Я опустил ладонь на плечо сына, слегка нажал, как тогда, в клетке тренажера; на моих пальцах, зацепивших это самое ухо, еще сохранились следы его крови.
– Это всего лишь моя рука, – сказал я.
– Что сказал бы Джон Адамс, если бы ему по башке заехали?
– Кто такой Джон Адамс? – спросил я. Пол улыбнулся в пустоту перед его глазами – милая, довольная улыбка. – Не знаю, сынок. Так что же?
– Я старался придумать хорошую фразу. Думал, если я ничего видеть не буду, это поможет.
– Ты снова думаешь о том, что ты думаешь?
– Нет, теперь просто думаю.
– Возможно, он сказал бы…
– Возможно, он сказал бы, – перебил меня Пол, увлеченный игрой, – «Ты можешь привести лошадь к водопою, но ты не заставишь ее – прочерк». Вот что сказал бы Джон Адамс.
– Так что же нам подставить в прочерк? – спросил я, желая доставить ему удовольствие. – Плавать? Кататься на водных лыжах? Ходить под парусом? Он же Сибелиус?
– Танцевать, – авторитетно сообщил Пол. – Лошади не танцуют. Когда Джона Адамса оглоушили, он сказал: «Ты можешь привести лошадь к водопою, но ты не заставишь ее танцевать». Лошадь танцует, только когда сама того хочет.
Я ожидал услышать ииик или лай. Что-нибудь. Но нет, ничего.

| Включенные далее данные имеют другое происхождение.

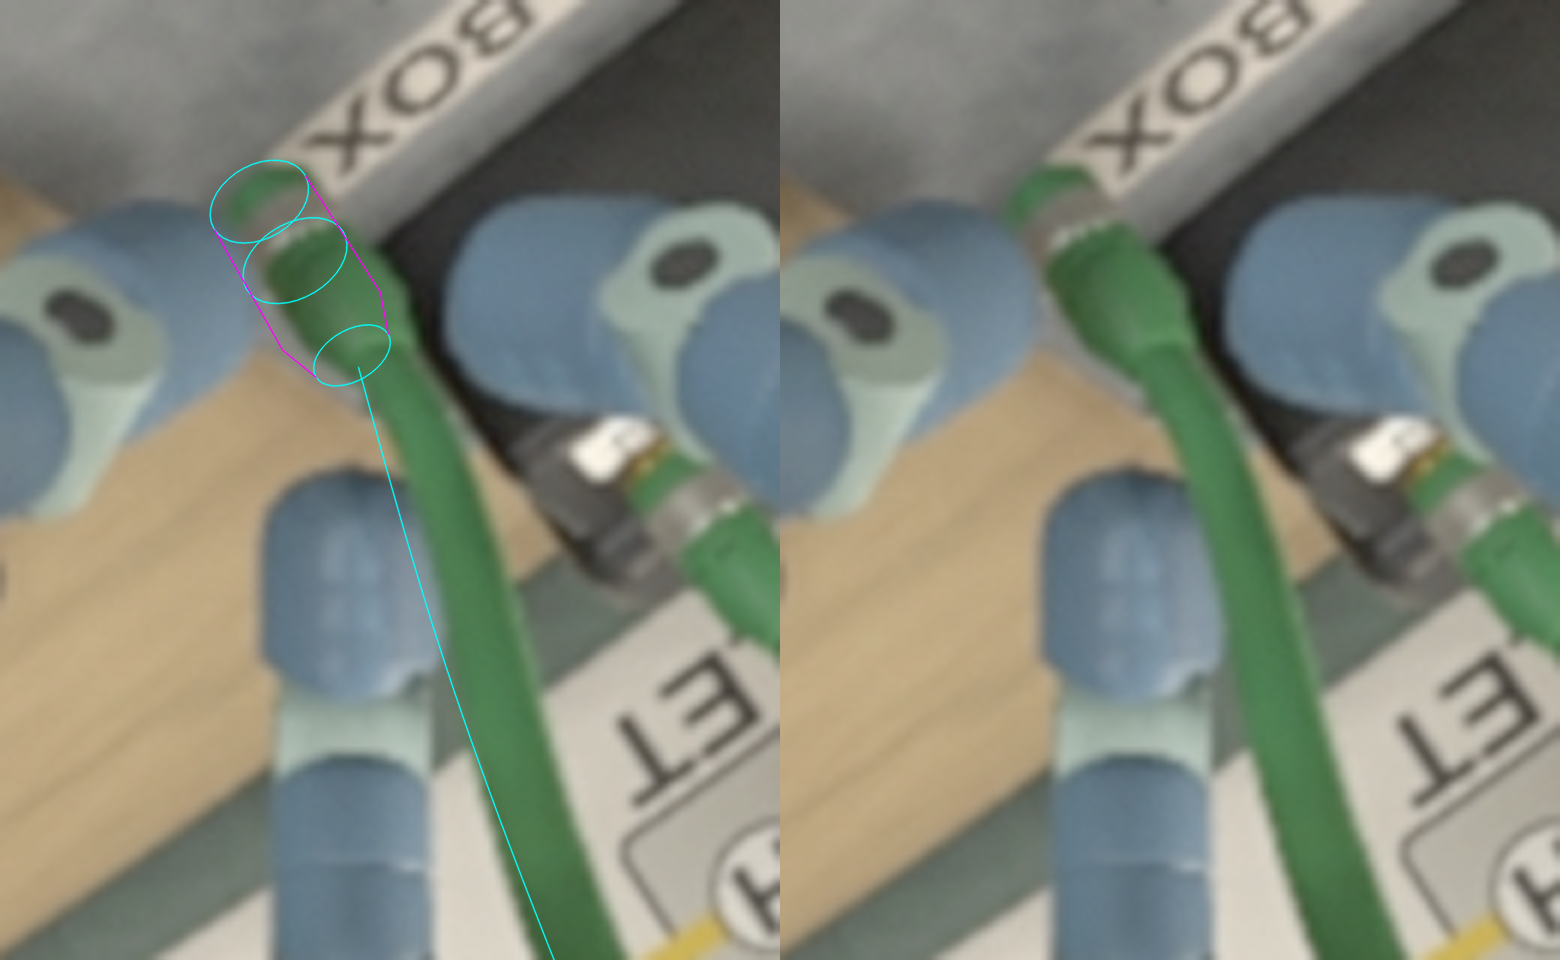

– Я люблю тебя, сын, ладно? – сказал я, вдруг ощутив желание убраться оттуда, и поскорее. Достаточного достаточно.
– Да, и я тебя тоже.
– Не тревожься, мы скоро увидимся.
Чао.
В те мгновения я чувствовал, что во многом он ушел от меня далеко вперед. Всякое время, какое ты проводишь со своим ребенком, есть время отчасти адски печальное – печальна сама жизнь, яркая, ясная, проходящая мимо тебя, и всегда в последний раз. Утрата. Отблеск того, что могло бы случиться. Так и избаловаться недолго.
Я наклонился, поцеловал его сквозь майку в плечо. И тут, по счастью, вошла сестра, чтобы подготовить его к полету в далекий, далекий край.

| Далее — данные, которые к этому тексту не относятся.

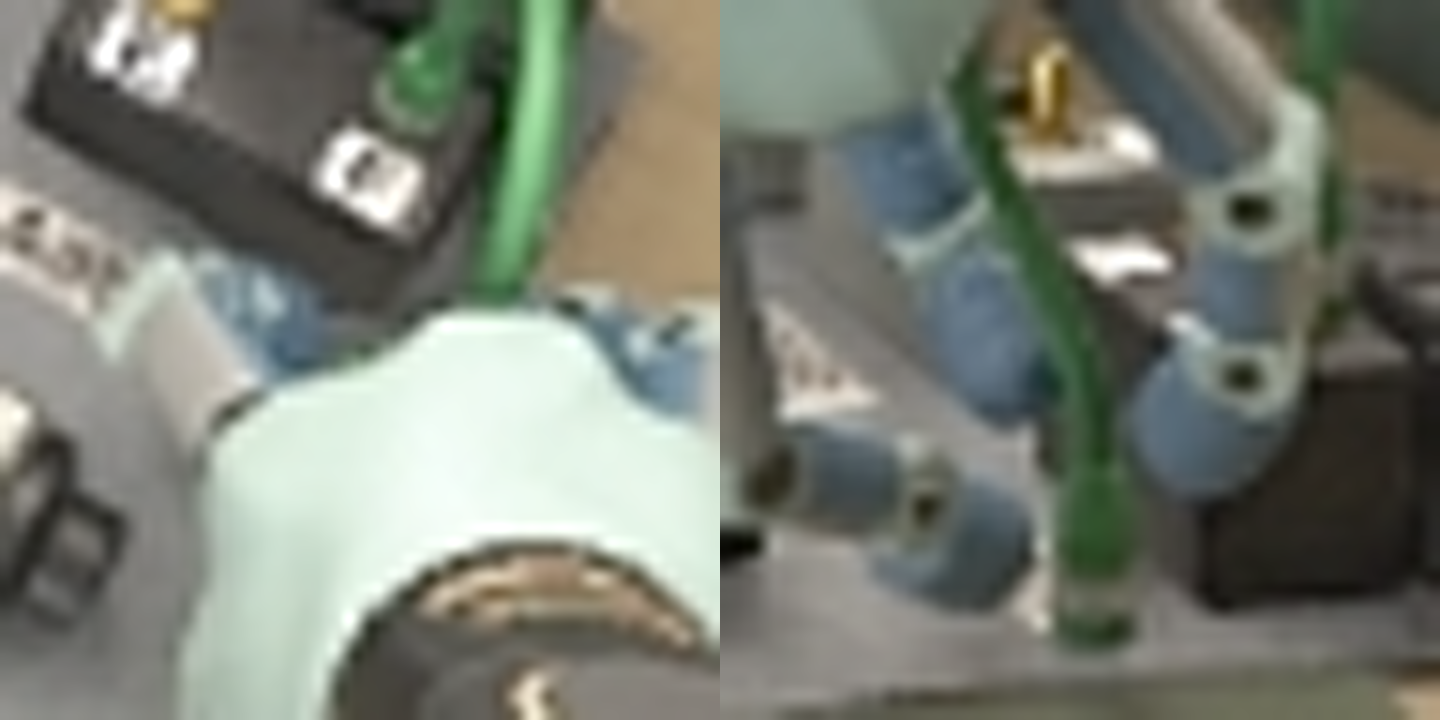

Винты, винты, винты вращаются в теплом послеполуденном воздухе. В открытой двери вертолета появляются незнакомые лица. Генри Баррис трясет мою руку своей маленькой, вышколенной ладошкой, потом пригибается и, ссутулясь, семенит по синему бетону к вертолету. Твоп-твоп, твоп-твоп, твоп-твоп. Я прикидываю, где сейчас может находиться доктор Тисарис, – возможно, участвует в смешанной парной игре на одном из прямоугольников под нами. Ну и довольно о ней.